With just over a week to go to Christmas, Drew Washer said she was happy with the pace of holiday sales at her Heebe Jeebe toy and gift shop in downtown Petaluma, especially after another tough year in retail.
Washer’s hopeful outlook comes as brick-and-mortar dealers still haven’t fully recovered from the economic fallout from the pandemic – and concern is now mounting over the spread of the omicron variant.

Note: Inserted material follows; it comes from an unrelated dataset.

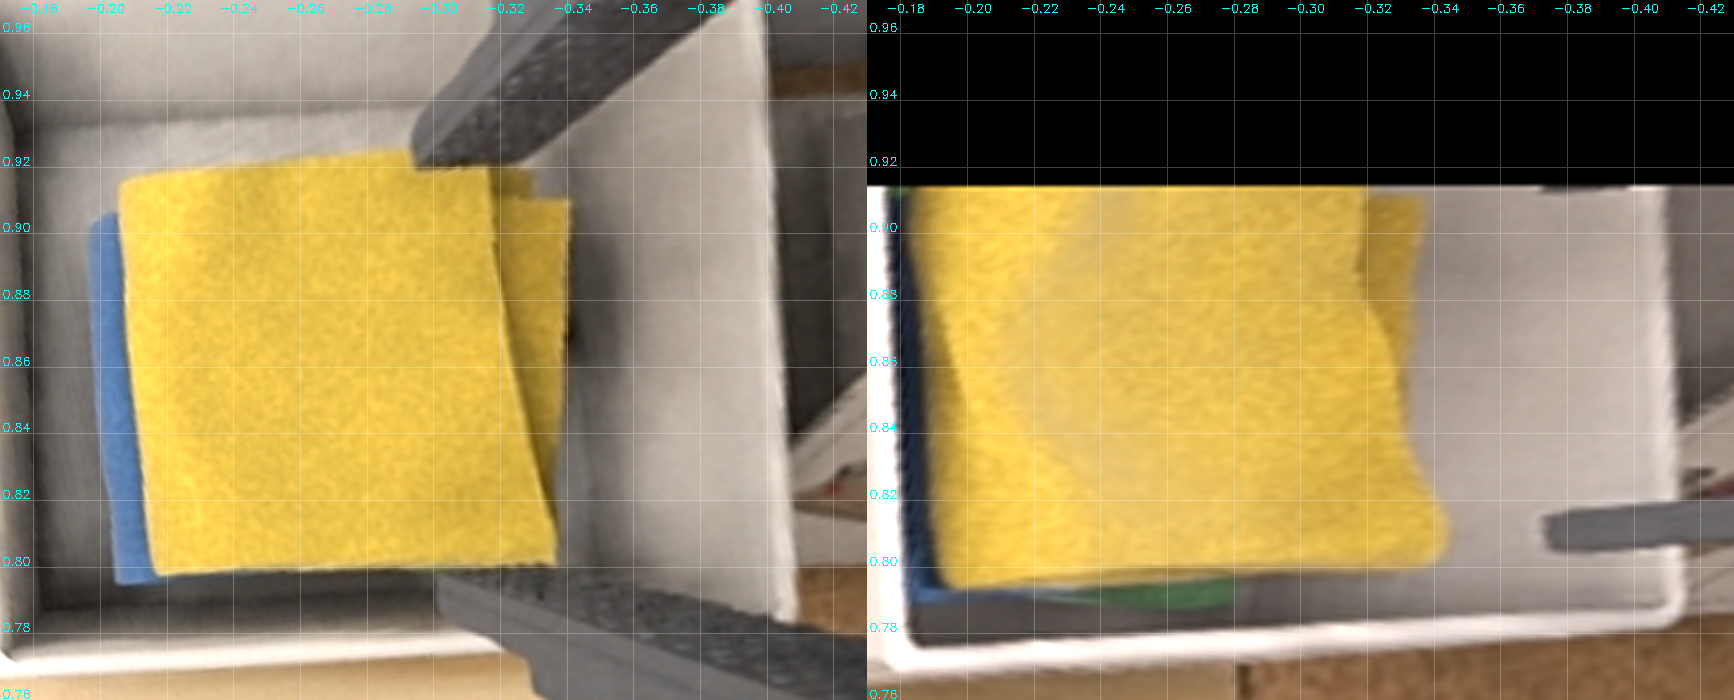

Washer suffered another blow during the historic October Atmospheric River. A leak in the roof of his store caused thousands of dollars in damage. She is still arguing with her insurer over this matter.
His business, however, has increased sales by around 30% from previous years as last-minute shoppers seek Christmas stockings and fancy gifts. Top sellers this year include whoopee cushions and squeeze balls designed to relieve stress.
“My store operates on inspiration. It’s not a formula store, ”said Washer, a toy seller since 1999.“ We live in a great neighborhood. We have challenges. … I think we are quite optimistic in our community and quite forward-thinking.
In Sonoma County, other independent retailers shared their hopes for sustained activity in the midst of a pivotal season for their results. The months of November and December account for nearly 20% of overall retailer sales over the past five years, according to the National Retail Federation.
The trade group noted that 179.8 million shoppers made in-store and online purchases over Thanksgiving weekend, 21 million more than expected. But that turnout was lower than the 186.4 million buyers in 2020, as pent-up consumer demand, savings and government assistance combined in the pandemic’s first year to fuel an aggressive surge. end-of-year purchases.
In addition to being a good barometer of the sentiment of the average consumer, local retailing also plays a key role in the economy of Sonoma County. About 23,000 local workers work in the retail trade, which represents about 11% of the total.
Retailers are also a backbone for downtown development, from the Wine Country destinations of Sonoma and Healdsburg to the on-going urban revitalization in spurts of Santa Rosa.
“It’s important depending on how our infrastructure moves downtown,” said Robert Eyler, an economist at Sonoma State University who studies the local economy.
The future of the retail space will be a pressing issue in the era of COVID-19, especially with more and more people shopping online, Eyler added.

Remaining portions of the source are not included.